In der Neugrabener Kinderschutzgruppe erfolgte der Einsatz vom 28. August bis 16. September. Zu dieser Zeit befanden sich sogar ein vier- und ein fünfjähriges Kind im Haus. Im Wilhelmsburger Haus erfolgte der Einsatz eine Woche im Oktober und seit dem 12. November „fortlaufend bis heute“, wie der Senat schreibt. Der Mitarbeiter trage Security-Kluft, damit er in seiner Rolle „klar erkennbar“ sei. Er habe die Anweisung, keine Pädagogik zu übernehmen und halte sich im Hintergrund. Zeigten Kinder ein „hoch aggressives und gewalttätiges Verhalten“, könne der Wachmann durch „Präsenz und deeskalierende Intervention“ die Pädagogen unterstützen.

Die Linke findet das inakzeptabel. „Die Kinderschutzhäuser haben massive Probleme, aber Security ist keine Lösung“, sagt die Abgeordnete Sabine Boeddinghaus. Ein Problem sei, dass die Kinder immer länger in den Schutzhäusern blieben, die eigentlich nur als „Übergangszuhause“ nach einer Inobhutnahme gedacht seien.

Auch sei die Mitarbeiter-Fluktuation viel zu hoch, bemängelt die jugendpolitische Sprecherin ihrer Fraktion: „Die dortigen Zustände sind weder für die Beschäftigten noch für die Kinder akzeptabel.“ Die Security werde offenbar bei Überlastungen eingesetzt, habe aber in Einrichtungen, die mit hoch belasteten Kindern arbeiten, nichts zu suchen. Der Einsatz „dürfte in Deutschland einmalig sein“, sagt Boeddinghaus.

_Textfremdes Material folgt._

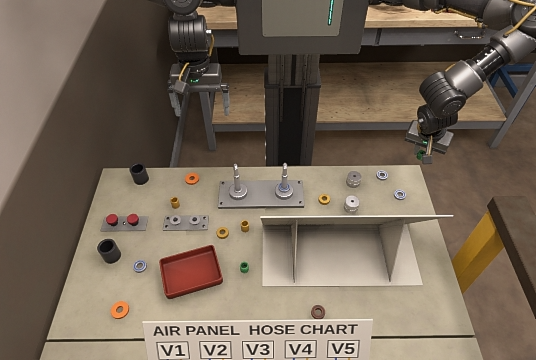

Ihr Parteikollege Mehmet Yildiz hält es für nicht plausibel, dass es gelingt, die Security von der Pädagogik fernzuhalten. Ein Wachdienst, der sich im Hintergrund hält und nur in Notlagen einschreitet, mache die Sache für die Kinder eventuell sogar noch traumatisierender, weil die Personen „völlig unbekannt sind“.

Die Ursache für die Zuspitzung in den Kinderschutzhäusern liegt nach Ansicht der beiden auch darin, dass es an Alternativen fehle. So gebe es zu wenig Plätze in Eltern-Kind-Einrichtungen und zu wenig Kurzzeit-Pflegestellen. Der Zustand der sozialen Infrastruktur entspreche in keiner Weise den Empfehlungen der Enquete-Kommission zur Verbesserung von Kinderrechten. Die Linke will Anträge stellen, damit eine Umkehr erfolgt. Doch beim Security-Thema biss sie bisher bei Rot-Grün auf Granit. So blockierten SPD und Grüne im Oktober die Überweisung einer Anfrage in den Familienausschuss, in der es um Security-Einsatz bei Jugendlichen ging.